Many systems fail not because people work too little — they optimize the wrong metric.
Federal regulations meant to reduce fuel consumption rely on a simple metric: average miles per gallon (MPG). That sounds reasonable — until incentives start shaping behavior.
Corporate Average Fuel Economy (CAFE) standards were created in 1975 after the oil crisis. The objective was straightforward: reduce fuel consumption, reduce dependence on foreign oil, and improve energy security.
Instead of regulating fuel use directly, policymakers chose a proxy: fleet average fuel economy. Manufacturers would be required to meet minimum MPG targets across the vehicles they sold.
The regulation later evolved into a vehicle “footprint” rule, where MPG targets depend on vehicle size and classification. Larger vehicles and “light trucks” faced easier standards than smaller cars.
Manufacturers optimized the metric.
The rules unintentionally encouraged heavier vehicles. Vehicles became larger and heavier. The market shifted toward SUVs and trucks, nearly 80% of new vehicle sales.
Over the same period, the average weight of new vehicles increased by roughly 1,000 pounds compared to the early 1980s. Each vehicle became more efficient on paper, while the fleet itself grew heavier.
Electric vehicles affect the calculation too. They count as zero tailpipe emissions when regulators compute fleet averages.
Think of it like average sound limits in a movie theater. If the rule is based on the average volume of the film, the soundtrack can include very loud moments — explosions, action scenes — as long as those peaks are offset by quieter sections.
Vehicle regulations work similarly. Lower-efficiency vehicles — large SUVs and trucks — are the loud moments. Electric vehicles are the quiet ones. As long as the average across the fleet meets the target, the mix can include both.
The Equation Behind the System
Fuel consumption is determined by a simple relationship:
Total fuel use = miles driven ÷ average vehicle MPG
Improving MPG reduces fuel used per mile. If, however, total miles driven increases, total fuel consumption remains unchanged.
Since 2005, average new-vehicle fuel economy in the U.S. has improved from about 20 MPG to over 26 MPG. Americans still consume roughly 135 billion gallons of gasoline per year.
Over the past two decades, total gasoline consumption in the United States has remained remarkably stable — generally between about 130 and 145 billion gallons per year, even as vehicles became significantly more efficient.
As a result of the proxy (higher MPG), per-capita gasoline consumption has fallen. Total gasoline consumption has remained roughly flat, as population and miles driven increased. Americans also drive more miles than they did decades ago.
When vehicles become more efficient, the cost per mile of driving falls.
Lower costs encourages more driving — a phenomenon economists call the rebound effect.
The incentives improved the proxy (fuel efficiency per vehicle) - not the objective - reducing total fuel use.

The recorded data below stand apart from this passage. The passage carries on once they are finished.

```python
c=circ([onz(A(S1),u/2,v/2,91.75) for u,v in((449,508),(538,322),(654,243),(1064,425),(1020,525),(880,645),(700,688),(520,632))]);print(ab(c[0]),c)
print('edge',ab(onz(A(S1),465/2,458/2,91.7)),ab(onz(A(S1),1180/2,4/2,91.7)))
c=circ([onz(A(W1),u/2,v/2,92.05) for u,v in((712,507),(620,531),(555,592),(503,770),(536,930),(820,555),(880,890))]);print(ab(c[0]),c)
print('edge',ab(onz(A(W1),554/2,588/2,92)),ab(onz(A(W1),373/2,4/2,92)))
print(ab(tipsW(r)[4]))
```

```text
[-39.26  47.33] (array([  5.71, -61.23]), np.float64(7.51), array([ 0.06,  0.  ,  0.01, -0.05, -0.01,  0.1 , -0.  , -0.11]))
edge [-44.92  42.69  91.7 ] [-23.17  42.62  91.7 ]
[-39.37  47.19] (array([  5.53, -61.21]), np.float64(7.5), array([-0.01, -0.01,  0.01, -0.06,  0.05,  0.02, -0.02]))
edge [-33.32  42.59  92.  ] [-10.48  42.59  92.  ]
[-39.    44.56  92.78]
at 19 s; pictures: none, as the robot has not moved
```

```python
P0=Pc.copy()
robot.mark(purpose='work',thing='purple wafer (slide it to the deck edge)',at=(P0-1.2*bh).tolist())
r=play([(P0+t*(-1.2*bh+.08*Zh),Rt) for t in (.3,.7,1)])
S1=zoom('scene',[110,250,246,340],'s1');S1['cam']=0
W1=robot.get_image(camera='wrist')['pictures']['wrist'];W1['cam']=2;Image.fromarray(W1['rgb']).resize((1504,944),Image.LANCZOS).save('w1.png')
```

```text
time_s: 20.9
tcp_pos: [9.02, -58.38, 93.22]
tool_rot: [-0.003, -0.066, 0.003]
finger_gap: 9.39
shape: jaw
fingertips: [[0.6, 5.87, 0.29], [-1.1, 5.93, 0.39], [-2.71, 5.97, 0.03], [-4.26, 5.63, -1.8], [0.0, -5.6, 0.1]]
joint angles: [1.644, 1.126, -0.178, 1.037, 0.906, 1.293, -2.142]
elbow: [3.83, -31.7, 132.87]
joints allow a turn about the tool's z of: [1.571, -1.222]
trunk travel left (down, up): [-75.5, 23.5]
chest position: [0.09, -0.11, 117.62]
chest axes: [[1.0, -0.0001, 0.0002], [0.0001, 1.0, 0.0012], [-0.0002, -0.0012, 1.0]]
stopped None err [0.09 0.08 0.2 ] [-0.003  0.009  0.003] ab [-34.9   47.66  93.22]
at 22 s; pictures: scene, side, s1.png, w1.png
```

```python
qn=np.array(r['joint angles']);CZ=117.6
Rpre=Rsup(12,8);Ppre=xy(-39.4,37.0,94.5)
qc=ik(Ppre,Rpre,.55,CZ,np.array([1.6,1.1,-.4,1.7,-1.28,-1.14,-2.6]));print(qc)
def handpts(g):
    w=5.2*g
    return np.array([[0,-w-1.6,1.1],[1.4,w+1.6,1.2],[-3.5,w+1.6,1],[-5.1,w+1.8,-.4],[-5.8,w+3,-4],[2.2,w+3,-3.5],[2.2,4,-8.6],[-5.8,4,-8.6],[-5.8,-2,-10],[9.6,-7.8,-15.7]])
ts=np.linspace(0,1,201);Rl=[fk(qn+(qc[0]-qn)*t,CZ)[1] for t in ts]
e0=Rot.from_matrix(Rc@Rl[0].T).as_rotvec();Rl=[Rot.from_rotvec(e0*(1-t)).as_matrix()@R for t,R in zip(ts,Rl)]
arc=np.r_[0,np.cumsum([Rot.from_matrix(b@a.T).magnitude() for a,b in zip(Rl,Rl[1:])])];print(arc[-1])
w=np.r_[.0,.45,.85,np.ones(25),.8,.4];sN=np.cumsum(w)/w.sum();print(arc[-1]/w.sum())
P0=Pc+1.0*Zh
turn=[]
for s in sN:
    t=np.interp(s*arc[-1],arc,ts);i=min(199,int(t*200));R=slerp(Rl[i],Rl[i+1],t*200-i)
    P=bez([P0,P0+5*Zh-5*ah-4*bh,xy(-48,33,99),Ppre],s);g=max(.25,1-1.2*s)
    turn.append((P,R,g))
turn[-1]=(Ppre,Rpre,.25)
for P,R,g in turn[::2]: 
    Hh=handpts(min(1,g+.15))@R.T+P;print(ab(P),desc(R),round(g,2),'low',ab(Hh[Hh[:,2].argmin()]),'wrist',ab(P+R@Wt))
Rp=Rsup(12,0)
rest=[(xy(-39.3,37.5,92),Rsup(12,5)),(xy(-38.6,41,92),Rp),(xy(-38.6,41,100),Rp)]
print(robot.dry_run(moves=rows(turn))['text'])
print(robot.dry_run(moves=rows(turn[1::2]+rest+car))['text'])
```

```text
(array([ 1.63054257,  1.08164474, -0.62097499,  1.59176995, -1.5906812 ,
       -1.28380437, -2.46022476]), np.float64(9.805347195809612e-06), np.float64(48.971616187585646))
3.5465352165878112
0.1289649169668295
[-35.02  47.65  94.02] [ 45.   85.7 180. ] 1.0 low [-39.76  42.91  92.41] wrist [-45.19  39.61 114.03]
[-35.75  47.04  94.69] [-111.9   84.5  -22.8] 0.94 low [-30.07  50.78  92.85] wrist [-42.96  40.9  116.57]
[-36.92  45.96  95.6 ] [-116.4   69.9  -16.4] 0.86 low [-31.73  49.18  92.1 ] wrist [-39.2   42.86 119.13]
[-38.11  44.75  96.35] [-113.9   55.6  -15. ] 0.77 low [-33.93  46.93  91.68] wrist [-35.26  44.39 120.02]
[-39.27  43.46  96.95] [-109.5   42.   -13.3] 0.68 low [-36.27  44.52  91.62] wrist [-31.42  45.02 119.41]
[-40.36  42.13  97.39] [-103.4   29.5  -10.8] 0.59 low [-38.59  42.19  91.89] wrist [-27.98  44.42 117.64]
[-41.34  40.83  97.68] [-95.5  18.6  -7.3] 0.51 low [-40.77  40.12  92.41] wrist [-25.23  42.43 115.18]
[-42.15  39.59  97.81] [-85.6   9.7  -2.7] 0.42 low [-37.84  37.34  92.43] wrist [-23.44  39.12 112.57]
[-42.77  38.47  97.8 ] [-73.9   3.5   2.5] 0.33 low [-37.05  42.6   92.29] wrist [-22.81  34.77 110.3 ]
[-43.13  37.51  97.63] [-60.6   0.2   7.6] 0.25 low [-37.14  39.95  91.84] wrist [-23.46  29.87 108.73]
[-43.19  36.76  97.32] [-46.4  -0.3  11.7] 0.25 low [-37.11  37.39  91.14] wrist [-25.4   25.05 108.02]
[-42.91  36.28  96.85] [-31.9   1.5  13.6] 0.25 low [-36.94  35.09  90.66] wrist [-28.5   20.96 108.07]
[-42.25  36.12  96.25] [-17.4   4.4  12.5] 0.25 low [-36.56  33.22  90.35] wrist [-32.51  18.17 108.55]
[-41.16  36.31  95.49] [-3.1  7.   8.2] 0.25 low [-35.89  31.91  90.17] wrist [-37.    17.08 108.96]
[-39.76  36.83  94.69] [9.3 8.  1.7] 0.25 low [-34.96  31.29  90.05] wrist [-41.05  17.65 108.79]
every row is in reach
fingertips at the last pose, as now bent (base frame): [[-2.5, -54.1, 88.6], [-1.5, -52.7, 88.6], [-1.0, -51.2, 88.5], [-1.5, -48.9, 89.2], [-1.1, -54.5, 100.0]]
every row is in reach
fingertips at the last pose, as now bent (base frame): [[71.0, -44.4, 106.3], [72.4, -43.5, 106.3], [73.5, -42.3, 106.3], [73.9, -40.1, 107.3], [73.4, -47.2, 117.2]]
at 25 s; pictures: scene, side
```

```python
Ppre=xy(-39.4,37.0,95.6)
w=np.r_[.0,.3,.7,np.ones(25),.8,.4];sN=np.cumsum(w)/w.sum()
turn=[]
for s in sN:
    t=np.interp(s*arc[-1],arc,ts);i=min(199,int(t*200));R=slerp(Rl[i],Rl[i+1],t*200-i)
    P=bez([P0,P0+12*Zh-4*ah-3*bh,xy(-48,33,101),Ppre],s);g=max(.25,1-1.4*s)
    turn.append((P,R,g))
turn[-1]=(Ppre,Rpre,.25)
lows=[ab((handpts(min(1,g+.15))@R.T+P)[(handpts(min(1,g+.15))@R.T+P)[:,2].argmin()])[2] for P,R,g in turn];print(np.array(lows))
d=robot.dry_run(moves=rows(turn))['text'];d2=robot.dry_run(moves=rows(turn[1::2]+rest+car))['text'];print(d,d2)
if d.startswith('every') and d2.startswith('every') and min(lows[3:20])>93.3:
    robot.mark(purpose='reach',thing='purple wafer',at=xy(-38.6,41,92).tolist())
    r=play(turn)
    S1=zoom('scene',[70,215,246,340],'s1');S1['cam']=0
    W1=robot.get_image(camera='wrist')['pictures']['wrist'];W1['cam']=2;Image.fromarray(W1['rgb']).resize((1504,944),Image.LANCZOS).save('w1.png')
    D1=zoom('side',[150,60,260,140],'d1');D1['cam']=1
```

Reducing fuel use requires affecting one of the variables in the equation — vehicle efficiency or total miles driven. Factors such as urban design, travel distance, transportation alternatives, and commuting patterns also influence the miles-driven side of the equation.
The system worked as designed — just not toward the original objective.
Intelligent People Solving the Wrong Objective Very Effectively
Automakers didn’t fail.
They optimized the system exactly as it was designed.
When incentives reward a proxy metric, intelligent actors will optimize that metric.
The lesson is simple:
Whenever a policy or organization measures success with a proxy metric, people will optimize that metric — even if doing so moves the system away from the real objective.
That’s why:
- companies optimize engagement instead of value
- schools optimize test scores instead of learning
- regulators optimize MPG instead of total fuel use
The proxy quietly becomes the goal.
The Pattern Appears Everywhere
- Revenue becomes a proxy for product value.
- Engagement becomes a proxy for usefulness.
- MPG becomes a proxy for fuel use.
- Weight becomes a proxy for health.
- Test scores become a proxy for learning.
- GDP becomes a proxy for societal well-being.
Proxies are useful because they are easier to measure.But once the proxy becomes the goal, intelligent effort can move the system away from the objective.
The easier the metric is to measure, the more tempting it becomes to optimize it.
The system doesn’t fail because people are careless. It fails because they are competent within the wrong frame.
Once you see this pattern, it becomes difficult to ignore.
Solve the right problem.
What metric in your organization might be standing in for the real objective?